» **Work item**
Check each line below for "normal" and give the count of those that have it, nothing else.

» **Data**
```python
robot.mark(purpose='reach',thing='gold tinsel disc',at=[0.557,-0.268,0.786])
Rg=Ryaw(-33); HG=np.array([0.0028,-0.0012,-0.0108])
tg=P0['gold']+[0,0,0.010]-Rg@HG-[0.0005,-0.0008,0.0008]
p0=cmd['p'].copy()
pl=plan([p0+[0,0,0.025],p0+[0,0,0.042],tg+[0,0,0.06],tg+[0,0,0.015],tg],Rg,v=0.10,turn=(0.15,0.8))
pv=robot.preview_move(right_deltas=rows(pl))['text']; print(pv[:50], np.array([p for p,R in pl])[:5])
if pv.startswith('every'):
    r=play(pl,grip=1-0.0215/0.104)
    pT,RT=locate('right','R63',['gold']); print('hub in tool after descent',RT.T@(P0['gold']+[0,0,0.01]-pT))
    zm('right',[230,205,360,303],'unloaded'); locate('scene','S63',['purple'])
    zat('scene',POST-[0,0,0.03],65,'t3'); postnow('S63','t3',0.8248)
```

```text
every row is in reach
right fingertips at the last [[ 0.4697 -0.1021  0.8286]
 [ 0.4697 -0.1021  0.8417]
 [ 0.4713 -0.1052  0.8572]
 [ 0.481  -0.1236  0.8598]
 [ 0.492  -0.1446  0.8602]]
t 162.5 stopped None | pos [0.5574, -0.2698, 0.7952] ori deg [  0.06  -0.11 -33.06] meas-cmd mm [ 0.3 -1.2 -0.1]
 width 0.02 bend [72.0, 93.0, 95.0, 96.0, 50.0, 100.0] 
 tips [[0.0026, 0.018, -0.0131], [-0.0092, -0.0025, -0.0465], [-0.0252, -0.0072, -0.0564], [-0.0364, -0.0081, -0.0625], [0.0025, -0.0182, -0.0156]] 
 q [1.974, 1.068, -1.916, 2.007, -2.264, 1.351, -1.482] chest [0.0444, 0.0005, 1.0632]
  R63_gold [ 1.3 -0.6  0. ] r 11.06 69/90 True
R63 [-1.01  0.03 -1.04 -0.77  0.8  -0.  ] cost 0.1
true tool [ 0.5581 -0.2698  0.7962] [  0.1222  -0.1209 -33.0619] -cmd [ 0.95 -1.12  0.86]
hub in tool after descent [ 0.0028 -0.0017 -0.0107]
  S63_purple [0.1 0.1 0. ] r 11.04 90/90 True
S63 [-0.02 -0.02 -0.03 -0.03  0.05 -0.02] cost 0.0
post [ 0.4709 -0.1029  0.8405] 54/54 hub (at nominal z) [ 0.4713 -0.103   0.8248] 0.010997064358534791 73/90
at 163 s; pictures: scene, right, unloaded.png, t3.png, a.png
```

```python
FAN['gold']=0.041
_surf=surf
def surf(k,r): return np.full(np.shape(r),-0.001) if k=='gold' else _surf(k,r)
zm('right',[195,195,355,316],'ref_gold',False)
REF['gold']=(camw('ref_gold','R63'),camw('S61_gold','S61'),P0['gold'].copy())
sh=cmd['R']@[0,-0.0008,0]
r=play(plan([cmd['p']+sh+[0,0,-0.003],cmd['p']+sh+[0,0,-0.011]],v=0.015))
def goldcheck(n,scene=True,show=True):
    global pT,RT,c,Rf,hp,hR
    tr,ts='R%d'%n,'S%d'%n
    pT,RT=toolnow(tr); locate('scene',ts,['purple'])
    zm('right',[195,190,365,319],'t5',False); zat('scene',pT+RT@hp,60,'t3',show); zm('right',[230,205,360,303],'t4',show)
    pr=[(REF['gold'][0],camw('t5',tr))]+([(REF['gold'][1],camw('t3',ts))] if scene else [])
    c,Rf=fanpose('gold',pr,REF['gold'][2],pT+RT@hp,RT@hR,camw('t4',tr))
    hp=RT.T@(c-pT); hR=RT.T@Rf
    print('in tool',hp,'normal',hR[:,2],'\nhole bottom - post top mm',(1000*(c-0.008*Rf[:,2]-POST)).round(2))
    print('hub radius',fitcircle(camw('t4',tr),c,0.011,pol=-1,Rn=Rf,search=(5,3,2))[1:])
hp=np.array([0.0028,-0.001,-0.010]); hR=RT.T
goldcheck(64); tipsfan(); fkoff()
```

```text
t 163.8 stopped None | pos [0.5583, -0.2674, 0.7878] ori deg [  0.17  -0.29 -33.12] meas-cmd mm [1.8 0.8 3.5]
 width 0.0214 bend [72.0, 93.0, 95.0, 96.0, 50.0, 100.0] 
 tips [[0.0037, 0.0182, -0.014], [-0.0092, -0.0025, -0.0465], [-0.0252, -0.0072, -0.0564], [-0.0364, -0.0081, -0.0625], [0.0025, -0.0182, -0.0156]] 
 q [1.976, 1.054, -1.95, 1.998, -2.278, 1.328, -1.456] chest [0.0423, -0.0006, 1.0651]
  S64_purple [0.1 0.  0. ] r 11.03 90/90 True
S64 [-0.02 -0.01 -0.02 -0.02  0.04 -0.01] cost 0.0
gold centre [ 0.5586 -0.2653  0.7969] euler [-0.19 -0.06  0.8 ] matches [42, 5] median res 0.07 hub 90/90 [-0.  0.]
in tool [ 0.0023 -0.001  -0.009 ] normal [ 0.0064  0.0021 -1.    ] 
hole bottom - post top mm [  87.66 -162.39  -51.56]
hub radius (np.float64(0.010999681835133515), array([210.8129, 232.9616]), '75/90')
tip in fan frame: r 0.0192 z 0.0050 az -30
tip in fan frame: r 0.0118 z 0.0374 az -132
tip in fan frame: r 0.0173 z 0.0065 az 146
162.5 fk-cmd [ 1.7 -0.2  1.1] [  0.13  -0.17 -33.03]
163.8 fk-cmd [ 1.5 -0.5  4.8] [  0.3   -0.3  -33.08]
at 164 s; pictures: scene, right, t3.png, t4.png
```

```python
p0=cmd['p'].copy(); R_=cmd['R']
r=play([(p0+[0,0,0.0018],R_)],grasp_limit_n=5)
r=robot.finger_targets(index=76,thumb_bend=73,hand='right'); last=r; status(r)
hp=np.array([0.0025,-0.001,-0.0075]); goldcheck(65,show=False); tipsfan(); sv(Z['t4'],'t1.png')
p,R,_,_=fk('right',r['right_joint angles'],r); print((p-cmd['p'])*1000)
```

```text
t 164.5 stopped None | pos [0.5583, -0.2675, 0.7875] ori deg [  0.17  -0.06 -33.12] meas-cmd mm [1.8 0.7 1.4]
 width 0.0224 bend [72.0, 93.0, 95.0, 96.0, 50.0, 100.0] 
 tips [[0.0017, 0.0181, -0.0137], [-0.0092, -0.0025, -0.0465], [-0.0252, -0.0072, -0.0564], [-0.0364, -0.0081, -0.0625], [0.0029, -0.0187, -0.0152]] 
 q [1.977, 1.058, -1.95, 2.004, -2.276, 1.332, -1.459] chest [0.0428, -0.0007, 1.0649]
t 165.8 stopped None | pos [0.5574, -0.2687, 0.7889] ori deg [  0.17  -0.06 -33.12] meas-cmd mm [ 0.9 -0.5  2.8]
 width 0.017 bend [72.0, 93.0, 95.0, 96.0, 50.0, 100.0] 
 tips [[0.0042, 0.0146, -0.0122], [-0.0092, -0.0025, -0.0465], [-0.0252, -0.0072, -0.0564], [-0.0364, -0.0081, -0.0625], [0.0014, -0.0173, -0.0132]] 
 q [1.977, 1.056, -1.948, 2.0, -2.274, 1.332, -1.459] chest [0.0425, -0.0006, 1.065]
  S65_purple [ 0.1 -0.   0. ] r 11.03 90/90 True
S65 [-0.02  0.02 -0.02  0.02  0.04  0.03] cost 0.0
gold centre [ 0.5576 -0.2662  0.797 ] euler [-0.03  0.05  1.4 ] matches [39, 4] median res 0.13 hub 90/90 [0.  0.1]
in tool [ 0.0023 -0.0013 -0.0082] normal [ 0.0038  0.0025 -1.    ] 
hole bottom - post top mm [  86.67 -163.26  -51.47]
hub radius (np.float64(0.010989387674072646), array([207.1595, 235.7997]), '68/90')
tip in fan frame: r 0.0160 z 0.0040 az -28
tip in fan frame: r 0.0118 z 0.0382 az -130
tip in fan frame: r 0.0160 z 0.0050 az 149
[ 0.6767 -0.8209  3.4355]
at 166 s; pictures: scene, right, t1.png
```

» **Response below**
3